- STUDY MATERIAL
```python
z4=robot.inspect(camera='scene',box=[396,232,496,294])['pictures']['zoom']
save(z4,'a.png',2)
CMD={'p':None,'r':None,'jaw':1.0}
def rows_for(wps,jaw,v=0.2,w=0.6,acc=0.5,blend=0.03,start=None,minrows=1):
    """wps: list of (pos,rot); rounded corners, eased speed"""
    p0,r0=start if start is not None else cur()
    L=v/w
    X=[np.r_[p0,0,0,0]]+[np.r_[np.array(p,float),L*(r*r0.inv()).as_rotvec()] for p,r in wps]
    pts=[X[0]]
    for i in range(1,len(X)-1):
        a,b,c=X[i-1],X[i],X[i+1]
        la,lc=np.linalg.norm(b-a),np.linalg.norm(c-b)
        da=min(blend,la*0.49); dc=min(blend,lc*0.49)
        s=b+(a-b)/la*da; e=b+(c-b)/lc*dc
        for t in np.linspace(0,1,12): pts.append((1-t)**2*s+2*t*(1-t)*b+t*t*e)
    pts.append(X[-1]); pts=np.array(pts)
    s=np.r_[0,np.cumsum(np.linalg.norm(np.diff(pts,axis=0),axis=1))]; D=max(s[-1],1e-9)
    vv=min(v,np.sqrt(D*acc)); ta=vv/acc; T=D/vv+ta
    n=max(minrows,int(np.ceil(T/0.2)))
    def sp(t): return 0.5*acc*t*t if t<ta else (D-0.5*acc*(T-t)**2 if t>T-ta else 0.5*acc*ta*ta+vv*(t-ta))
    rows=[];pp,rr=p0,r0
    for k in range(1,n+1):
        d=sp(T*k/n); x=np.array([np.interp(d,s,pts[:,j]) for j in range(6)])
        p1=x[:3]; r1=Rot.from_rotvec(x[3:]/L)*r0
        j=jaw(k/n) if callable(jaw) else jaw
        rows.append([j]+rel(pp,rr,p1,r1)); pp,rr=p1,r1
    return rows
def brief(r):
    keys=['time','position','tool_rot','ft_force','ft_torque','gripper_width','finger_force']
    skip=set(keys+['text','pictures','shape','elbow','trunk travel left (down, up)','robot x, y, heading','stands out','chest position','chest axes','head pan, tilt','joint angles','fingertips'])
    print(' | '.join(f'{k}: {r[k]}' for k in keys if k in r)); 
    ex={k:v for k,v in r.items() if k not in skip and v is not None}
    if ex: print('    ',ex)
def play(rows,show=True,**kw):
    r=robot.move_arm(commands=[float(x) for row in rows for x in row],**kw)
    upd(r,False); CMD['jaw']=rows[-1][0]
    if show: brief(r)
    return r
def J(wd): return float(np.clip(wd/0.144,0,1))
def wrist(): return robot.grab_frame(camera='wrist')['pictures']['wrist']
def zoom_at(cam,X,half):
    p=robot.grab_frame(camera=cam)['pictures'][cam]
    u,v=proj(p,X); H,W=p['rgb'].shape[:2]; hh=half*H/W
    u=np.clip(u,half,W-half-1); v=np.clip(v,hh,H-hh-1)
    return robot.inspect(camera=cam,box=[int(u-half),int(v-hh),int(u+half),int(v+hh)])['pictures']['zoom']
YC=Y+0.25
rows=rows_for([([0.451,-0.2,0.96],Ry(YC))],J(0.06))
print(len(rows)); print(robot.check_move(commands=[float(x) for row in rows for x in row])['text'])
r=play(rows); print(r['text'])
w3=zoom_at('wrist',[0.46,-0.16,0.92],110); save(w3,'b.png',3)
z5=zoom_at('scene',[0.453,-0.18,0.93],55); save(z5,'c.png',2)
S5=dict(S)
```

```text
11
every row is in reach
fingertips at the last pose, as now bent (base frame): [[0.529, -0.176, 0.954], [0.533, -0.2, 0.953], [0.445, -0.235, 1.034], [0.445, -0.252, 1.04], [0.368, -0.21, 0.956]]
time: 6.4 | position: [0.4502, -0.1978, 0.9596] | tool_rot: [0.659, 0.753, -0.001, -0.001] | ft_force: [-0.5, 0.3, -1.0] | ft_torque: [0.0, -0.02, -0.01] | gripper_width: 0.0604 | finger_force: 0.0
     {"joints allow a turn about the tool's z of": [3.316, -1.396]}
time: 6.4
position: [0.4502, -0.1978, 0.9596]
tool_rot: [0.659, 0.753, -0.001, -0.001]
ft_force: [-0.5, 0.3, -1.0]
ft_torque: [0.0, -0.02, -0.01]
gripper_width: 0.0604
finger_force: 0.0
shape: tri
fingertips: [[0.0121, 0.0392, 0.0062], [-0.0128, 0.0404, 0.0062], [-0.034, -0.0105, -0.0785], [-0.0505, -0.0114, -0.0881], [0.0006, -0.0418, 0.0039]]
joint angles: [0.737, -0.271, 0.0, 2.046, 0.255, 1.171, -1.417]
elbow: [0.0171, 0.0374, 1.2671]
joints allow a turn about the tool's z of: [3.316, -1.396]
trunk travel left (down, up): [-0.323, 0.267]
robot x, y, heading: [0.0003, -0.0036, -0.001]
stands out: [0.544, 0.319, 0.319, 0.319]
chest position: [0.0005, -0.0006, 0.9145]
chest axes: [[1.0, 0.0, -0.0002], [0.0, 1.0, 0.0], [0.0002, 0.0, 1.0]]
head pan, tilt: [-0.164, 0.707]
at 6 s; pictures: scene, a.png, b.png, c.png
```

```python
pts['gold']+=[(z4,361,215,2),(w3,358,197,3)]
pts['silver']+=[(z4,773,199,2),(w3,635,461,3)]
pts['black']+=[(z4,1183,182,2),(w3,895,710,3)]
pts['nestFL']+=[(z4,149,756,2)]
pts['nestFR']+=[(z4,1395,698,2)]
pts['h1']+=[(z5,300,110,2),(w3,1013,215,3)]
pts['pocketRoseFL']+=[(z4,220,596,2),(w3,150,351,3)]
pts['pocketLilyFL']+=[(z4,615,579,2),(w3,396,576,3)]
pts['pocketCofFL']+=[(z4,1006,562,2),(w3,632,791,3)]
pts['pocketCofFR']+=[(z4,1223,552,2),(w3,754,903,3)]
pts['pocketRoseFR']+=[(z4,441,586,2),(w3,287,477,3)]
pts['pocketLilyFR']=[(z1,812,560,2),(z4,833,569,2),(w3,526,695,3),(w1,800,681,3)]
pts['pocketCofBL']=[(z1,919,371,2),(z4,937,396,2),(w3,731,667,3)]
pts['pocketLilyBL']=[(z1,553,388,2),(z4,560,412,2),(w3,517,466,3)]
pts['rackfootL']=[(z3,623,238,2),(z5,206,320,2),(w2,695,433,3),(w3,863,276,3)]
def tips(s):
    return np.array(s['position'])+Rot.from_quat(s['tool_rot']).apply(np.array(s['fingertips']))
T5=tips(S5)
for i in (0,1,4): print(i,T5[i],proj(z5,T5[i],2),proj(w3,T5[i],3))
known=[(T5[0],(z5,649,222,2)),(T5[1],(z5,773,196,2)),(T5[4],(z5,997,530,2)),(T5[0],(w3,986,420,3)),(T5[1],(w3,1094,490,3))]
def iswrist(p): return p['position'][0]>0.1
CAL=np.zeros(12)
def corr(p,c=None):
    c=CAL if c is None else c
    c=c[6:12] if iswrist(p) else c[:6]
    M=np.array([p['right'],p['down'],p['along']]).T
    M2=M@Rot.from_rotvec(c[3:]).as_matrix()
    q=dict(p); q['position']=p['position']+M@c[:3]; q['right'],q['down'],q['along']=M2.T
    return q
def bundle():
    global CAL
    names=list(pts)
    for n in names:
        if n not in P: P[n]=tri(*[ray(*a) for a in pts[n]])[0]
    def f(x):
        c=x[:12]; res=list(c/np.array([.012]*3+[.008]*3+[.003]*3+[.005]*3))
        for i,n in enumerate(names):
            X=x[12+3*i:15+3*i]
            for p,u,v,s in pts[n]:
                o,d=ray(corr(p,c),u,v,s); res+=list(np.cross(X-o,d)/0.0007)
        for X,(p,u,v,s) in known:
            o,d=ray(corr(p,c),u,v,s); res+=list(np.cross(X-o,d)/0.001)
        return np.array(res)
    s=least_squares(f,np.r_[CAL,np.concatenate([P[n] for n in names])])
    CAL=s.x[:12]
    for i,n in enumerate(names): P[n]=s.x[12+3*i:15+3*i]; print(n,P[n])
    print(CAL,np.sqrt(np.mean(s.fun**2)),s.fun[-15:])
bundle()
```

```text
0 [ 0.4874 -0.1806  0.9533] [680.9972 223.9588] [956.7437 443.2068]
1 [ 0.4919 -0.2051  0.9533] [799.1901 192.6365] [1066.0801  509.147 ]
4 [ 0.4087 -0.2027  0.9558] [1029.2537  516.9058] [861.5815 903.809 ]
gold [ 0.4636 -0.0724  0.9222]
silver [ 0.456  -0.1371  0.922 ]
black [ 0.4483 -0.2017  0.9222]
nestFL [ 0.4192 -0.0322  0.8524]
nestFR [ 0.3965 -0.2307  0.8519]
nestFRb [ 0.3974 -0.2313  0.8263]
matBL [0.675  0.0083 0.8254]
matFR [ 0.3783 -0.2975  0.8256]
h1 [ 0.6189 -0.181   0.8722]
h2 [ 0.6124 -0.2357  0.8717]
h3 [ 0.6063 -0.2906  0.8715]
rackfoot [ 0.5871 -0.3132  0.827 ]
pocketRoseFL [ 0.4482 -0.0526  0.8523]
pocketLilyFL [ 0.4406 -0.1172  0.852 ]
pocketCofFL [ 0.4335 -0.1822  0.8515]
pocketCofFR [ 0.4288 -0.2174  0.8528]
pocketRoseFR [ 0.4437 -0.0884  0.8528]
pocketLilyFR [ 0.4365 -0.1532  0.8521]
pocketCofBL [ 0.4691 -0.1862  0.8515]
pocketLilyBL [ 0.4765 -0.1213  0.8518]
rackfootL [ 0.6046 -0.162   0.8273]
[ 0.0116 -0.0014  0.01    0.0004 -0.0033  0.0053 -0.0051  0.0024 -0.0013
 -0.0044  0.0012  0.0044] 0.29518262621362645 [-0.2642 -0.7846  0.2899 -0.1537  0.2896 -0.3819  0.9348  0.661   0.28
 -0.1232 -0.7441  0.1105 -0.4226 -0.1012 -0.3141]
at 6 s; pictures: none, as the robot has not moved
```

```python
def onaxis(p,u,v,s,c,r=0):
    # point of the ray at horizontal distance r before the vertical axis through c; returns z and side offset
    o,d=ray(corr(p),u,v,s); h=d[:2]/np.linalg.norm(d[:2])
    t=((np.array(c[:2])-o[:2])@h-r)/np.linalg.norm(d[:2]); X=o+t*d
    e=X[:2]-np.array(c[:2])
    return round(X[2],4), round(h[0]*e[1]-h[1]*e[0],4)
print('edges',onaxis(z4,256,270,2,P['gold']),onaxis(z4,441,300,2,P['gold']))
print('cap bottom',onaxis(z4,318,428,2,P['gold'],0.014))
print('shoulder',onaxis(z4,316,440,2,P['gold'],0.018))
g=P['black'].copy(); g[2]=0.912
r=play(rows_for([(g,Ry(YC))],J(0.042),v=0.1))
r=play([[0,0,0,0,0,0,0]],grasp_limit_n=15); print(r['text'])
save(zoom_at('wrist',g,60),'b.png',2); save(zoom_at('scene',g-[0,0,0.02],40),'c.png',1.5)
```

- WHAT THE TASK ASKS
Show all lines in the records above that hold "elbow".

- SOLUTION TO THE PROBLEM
    skip=set(keys+['text','pictures','shape','elbow','trunk travel left (down, up)','robot x, y, heading','stands out','chest position','chest axes','head pan, tilt','joint angles','fingertips'])
elbow: [0.0171, 0.0374, 1.2671]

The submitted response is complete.